The roots of Our Lady of Perpetual Help Parish were formed by Czechoslovakian and Hungarian coal miners and their families who came from Wilkes-Barre, Pennsylvania to plant vineyards and make wine under the auspices of a Catholic priest and a land developer, the first 200 in 1893, the second 200 shortly thereafter. They came into Haralson County, where there had been no Catholics, and planted their first vines in a new community called Budapest. Three years later and three miles to the north at Nitra, a home for the priest and a church were built. (ln the first town in Georgia in which the only church was a Catholic Church.)
However, in 1907, twelve years ahead of the national Volstead (prohibition) Act, Georgia passed a State Prohibition Act, the community of Budapest-Nitre’s Tokay industry fell into ruins, and many of the original families were dispersed. Thereafter, the church burned and the priest’s house was sold. The nearest Catholic churches then were in Atlanta, sixty miles east, or Rome, forty miles north, over dirt roads, and reachable only by wagon . But the: remaining Hungarian Catholics were saved the long trip by missionaries who came from Atlanta or Rome once a month, first to Budapest, then for a short time to Bremen, then to Budapest again to sap Mass for them. By 1952 the missionaries were coming to Carrollton where there was a growing Catholic population who were joined by the Haralson County remainder.
In that year the Episcopal congregation of Carrollton, having outgrown their pretty little frame church, offered it for sale. (This is the church, built in 1894, which is now on the University of West Georgia campus and is known as Kennedy Chapel.)
Inspired by Father Charles E Duke, S .M. from St. Joseph’s parish in Marietta, the latest of the faithful missionaries, the Catholic congregation of northern imports, a few native Georgia Catholics, and the children of the Budapest Catholics got to work to raise the scary sum of $8,500 the Episcopalians were asking. The ladies first Nearly-New Sale was also the first big financial success; the men solicited local businesses and raised $500; the Catholic Church Extension Society contributed a generous gift. With the blessing of Most Rev. Francis E. Hyland of Savannah, the small congregation could take on a mortgage.

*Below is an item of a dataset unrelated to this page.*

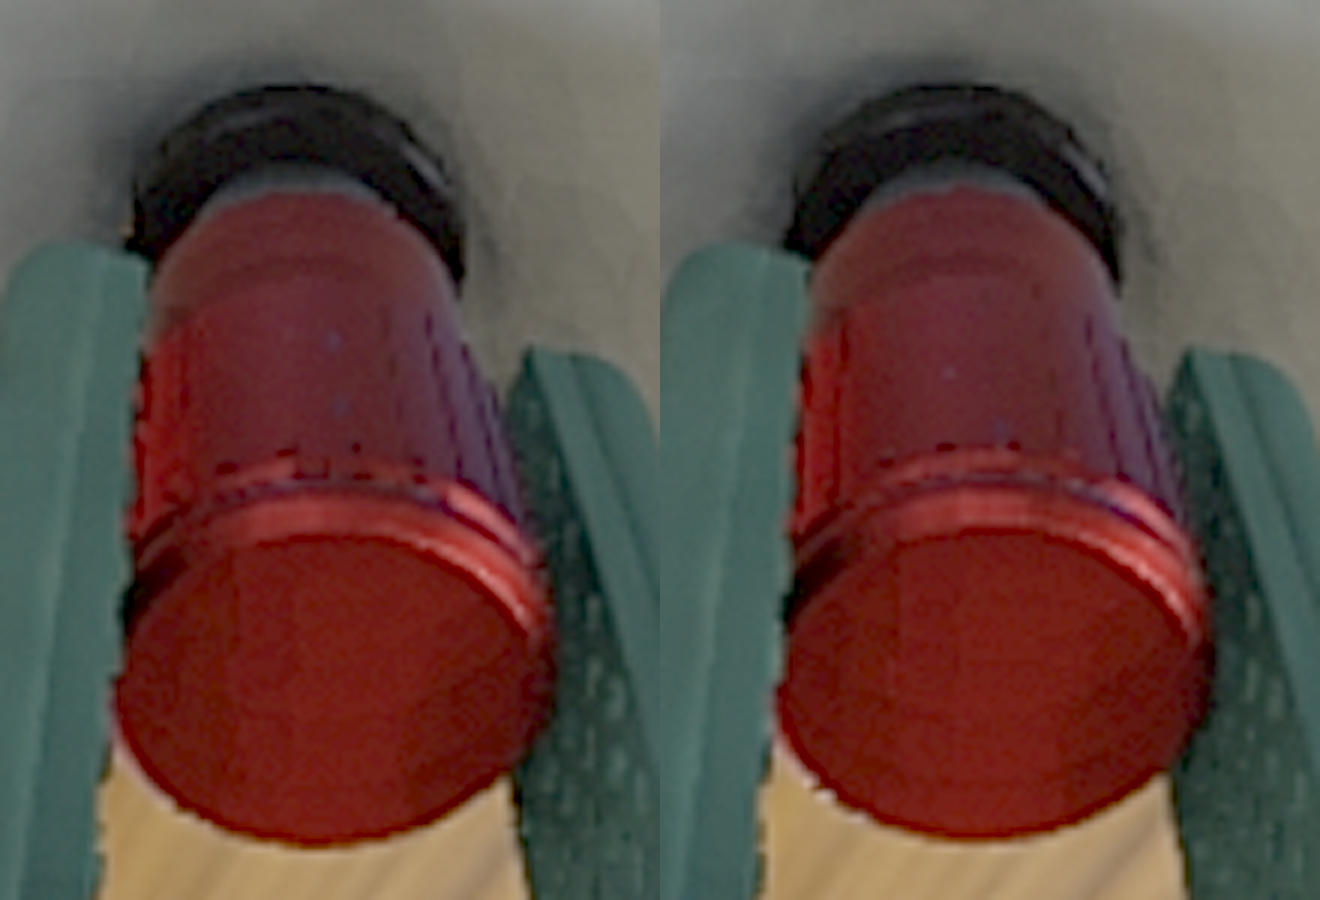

The Episcopal Church of St. Margaret of Scotland became the Catholic Church of Our Lady of Perpetual Help, to which Father Duke journeyed to celebrate Mass and other devotions. The church was gradually furnished with an altar, statues of the Blessed Virgin and the Sacred Heart, a Communion rail, a Confessional, and an organ sent over from Cedartown (for which the church was later billed and which was cheerfully paid for). Next a concrete block parish hall was built next to the church where meetings, social events, religious instructions, and the Nearly-New Sales could be held.
Then in December 1958, the congregation began to think about building a new, larger church. Offered land by Eaton and Susan Hayward Chalkley on Old Center Point Road, the Chancery greatly appreciated the offer because the location, directly across the road from the Chalkley ranch, was near the projected I-20 highway and also in a central location for the parishioners in Carroll and Haralson counties.
Again, everyone had to pitch in; the ladies and men raised money, the men helped the builders, and out very ambitiously-sized church (for a congregation of fewer than fifty families) took shape. On March 25, 1962 the new church was dedicated.
Finally, in June 1965, Our Lady of Perpetual Help Parish was officially founded. Father Richard B. Morrow, first pastor, had led the way brilliantly through all the preliminary planning and actual construction. A fine rectory and parish cemetery followed.
The Carrollton mission of less than a dozen families has grown into a parish in excess of 1400 families. Currently the descendants of the first Hungarian and Czechoslovakian Catholics join their brother and sister parishioners in one of the most beautiful rural Catholic Churches and parish settings in the State.